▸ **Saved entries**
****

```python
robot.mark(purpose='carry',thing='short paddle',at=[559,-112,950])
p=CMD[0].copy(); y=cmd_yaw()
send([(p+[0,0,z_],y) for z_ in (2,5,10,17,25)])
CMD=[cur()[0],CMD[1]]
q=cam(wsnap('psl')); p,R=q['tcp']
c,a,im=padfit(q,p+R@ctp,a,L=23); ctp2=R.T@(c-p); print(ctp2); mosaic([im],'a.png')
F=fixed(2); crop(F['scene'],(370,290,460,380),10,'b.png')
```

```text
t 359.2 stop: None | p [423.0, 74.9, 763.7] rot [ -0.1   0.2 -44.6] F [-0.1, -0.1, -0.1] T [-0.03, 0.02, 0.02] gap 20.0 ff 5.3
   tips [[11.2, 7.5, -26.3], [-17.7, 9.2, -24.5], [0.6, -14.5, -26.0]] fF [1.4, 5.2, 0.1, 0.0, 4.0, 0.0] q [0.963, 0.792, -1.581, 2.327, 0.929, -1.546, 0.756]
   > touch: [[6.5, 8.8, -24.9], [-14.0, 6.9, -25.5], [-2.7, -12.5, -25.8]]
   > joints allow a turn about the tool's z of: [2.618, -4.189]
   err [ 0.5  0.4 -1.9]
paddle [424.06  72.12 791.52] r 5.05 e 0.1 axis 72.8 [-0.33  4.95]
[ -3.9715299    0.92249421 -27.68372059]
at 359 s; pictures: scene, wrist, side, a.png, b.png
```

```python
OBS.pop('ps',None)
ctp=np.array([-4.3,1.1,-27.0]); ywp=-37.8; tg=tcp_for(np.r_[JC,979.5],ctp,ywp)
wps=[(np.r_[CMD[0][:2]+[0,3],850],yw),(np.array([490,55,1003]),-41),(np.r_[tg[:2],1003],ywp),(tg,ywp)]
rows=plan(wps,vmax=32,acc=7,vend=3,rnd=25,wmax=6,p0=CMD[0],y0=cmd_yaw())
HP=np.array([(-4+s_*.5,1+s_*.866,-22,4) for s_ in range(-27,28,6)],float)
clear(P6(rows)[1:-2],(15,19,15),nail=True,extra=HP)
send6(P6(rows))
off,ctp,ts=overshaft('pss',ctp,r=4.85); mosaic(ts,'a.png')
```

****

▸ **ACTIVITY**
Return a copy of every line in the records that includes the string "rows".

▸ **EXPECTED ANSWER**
rows=plan(wps,vmax=32,acc=7,vend=3,rnd=25,wmax=6,p0=CMD[0],y0=cmd_yaw())
clear(P6(rows)[1:-2],(15,19,15),nail=True,extra=HP)
send6(P6(rows))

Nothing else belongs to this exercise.